Overview Of A Planned Unit Development And Mortgage Info

Overview

There are many types of property when you shop for a home. The most common property types, such as single-family homes, condos, and planned unit developments, have subtle but significant differences. A PUD will look like a single-family house to most home buyers. It could be a detached home with a yard and a garage, or it could be all of the other things you want in a single-family home. Although it is a single-family residence, the legal structure of a PUD is closer to that of a condo.

Let's look closer at PUDs and how they can affect the mortgage process.

What Is A PUD?

PUDs can be a group of homes. They can include condos, single-family homes, or commercial property such as retail stores, or any combination of these types of property. However, the most common type of PUDs is made up of single-family homes. A PUD will operate as a condo project. Every homeowner pays monthly or quarterly fees depending on how much they own. The HOA fees, just like condo projects, go towards maintaining amenities and paying for maintenance services.

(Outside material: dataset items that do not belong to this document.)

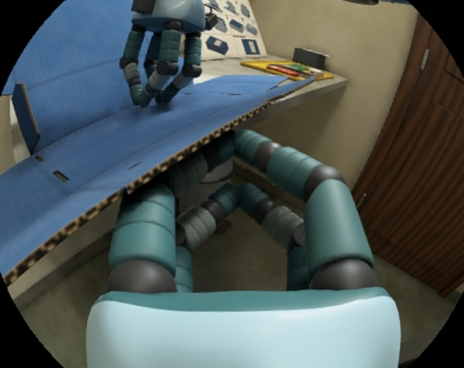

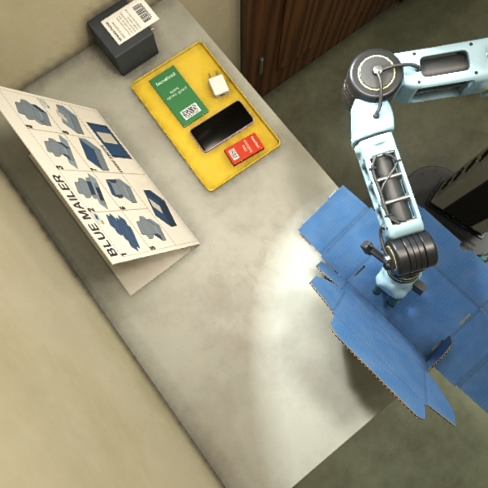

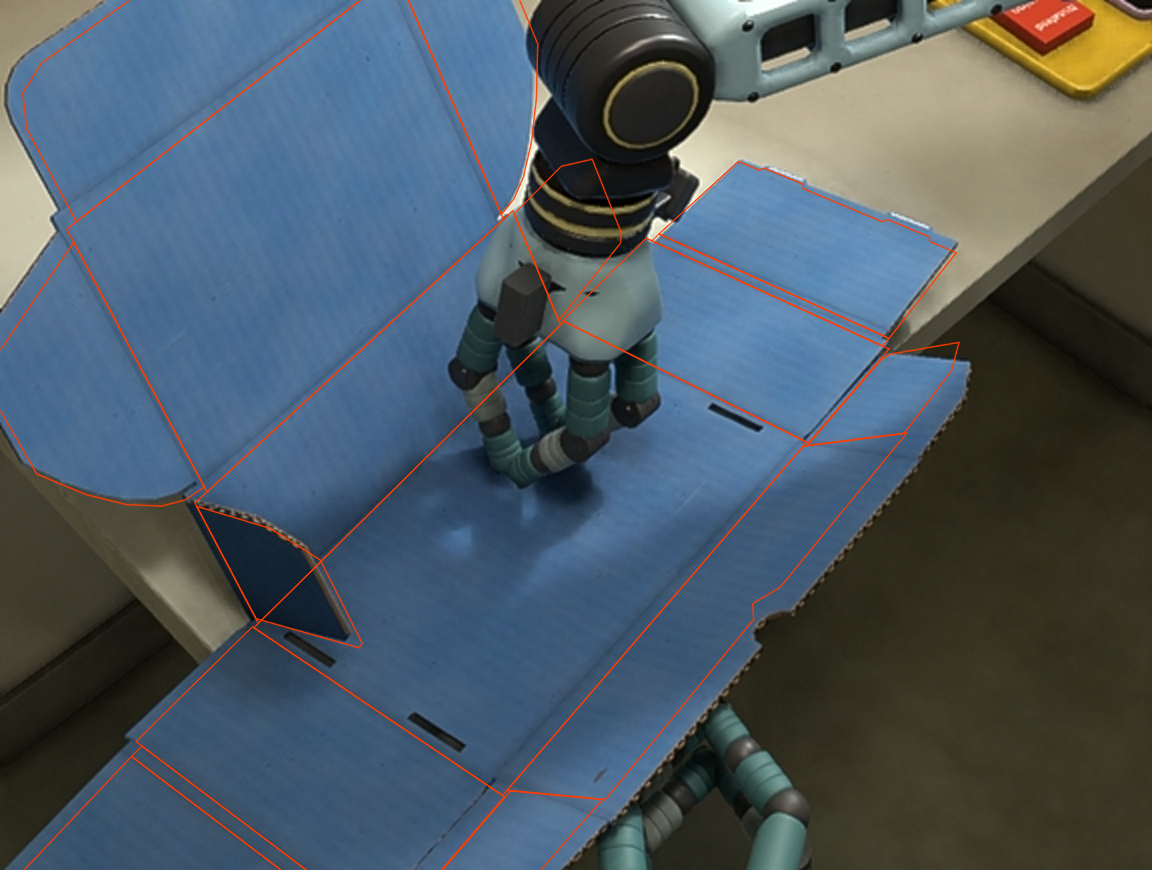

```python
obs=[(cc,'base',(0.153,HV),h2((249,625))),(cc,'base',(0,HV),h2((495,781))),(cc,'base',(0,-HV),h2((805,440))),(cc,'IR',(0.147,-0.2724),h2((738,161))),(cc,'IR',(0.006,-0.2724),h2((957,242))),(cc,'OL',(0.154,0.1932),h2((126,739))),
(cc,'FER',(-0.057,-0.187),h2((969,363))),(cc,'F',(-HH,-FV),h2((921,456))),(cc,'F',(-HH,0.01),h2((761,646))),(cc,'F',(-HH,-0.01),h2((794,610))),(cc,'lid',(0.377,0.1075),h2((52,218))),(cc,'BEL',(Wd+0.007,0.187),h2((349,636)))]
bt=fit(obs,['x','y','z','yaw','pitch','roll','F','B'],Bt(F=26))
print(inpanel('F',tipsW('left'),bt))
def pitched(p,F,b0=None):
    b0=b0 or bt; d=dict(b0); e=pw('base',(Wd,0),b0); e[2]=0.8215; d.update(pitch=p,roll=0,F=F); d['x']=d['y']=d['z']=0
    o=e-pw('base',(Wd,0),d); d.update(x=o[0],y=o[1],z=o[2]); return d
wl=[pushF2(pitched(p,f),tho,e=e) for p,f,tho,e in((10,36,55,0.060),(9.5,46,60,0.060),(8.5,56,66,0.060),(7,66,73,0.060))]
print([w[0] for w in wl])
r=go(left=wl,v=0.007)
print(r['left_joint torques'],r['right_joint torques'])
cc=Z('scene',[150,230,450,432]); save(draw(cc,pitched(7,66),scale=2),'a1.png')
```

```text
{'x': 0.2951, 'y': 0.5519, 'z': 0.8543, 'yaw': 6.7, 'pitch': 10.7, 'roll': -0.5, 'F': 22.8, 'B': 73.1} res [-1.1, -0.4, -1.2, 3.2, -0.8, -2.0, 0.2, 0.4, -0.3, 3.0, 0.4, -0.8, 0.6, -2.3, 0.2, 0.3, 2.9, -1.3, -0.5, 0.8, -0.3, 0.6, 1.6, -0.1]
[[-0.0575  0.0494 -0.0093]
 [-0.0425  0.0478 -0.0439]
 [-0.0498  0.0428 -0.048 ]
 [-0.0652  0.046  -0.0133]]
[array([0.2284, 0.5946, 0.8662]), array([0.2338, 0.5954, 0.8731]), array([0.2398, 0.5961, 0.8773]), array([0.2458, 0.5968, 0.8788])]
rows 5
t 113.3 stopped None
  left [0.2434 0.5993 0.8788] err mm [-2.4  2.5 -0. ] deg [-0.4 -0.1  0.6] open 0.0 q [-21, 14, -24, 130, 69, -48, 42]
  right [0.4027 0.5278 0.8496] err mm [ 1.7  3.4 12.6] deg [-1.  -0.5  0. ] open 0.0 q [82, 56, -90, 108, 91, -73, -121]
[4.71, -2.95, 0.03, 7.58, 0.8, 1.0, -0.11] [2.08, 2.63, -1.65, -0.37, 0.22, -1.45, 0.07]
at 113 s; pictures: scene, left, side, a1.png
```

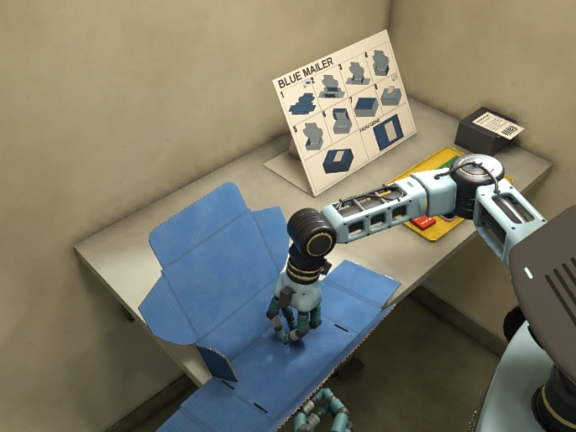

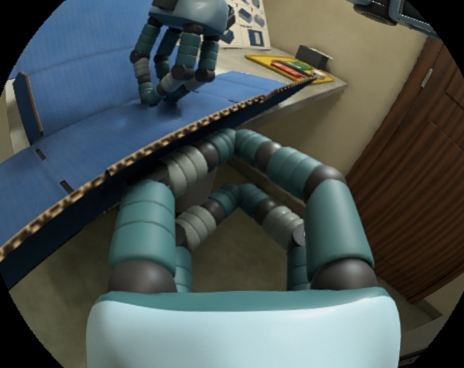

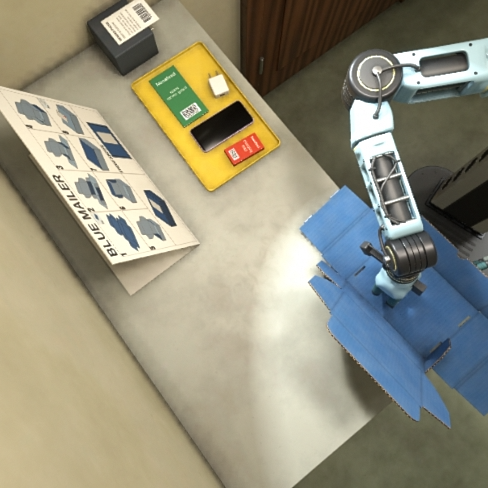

Parks, playgrounds, pools, tennis and basketball courts, walking trails, private gated common land, and street lights can all be included in the amenities. In addition, street cleaning, landscaping, and security are all possible services.

These amenities and services are only available to homeowners who live in the PUD.

  • As with condos, PUDs also have their own rules and restrictions. You don't have to read all the HOA documents if you are looking at a particular PUD. Budget

  • Bylaws

  • Covenants, Conditions, and Restrictions (sometimes called CC&Rs/declarations)

  • Articles of incorporation

  • Any other information related to PUD is mentioned in the title report.

The budget can help you to understand the total cost structure of the PUD and how much maintenance is required for the community over the years. This will allow you to decide whether a PUD is right in your situation and within your budget. For example, you might be looking at a detached house in a PUD and discover that the fees are too high for amenities that you don't use.

You might also be able to find a single-family house that isn't a PUD but offers similar amenities such as parks, pools, and playgrounds nearby.

You might be able to skip the HOA dues for the PUD and buy a single-family house.

You may also consider buying a PUD home. The HOA dues provide perks such as yard maintenance and additional security to keep your children safe while they are out with their friends.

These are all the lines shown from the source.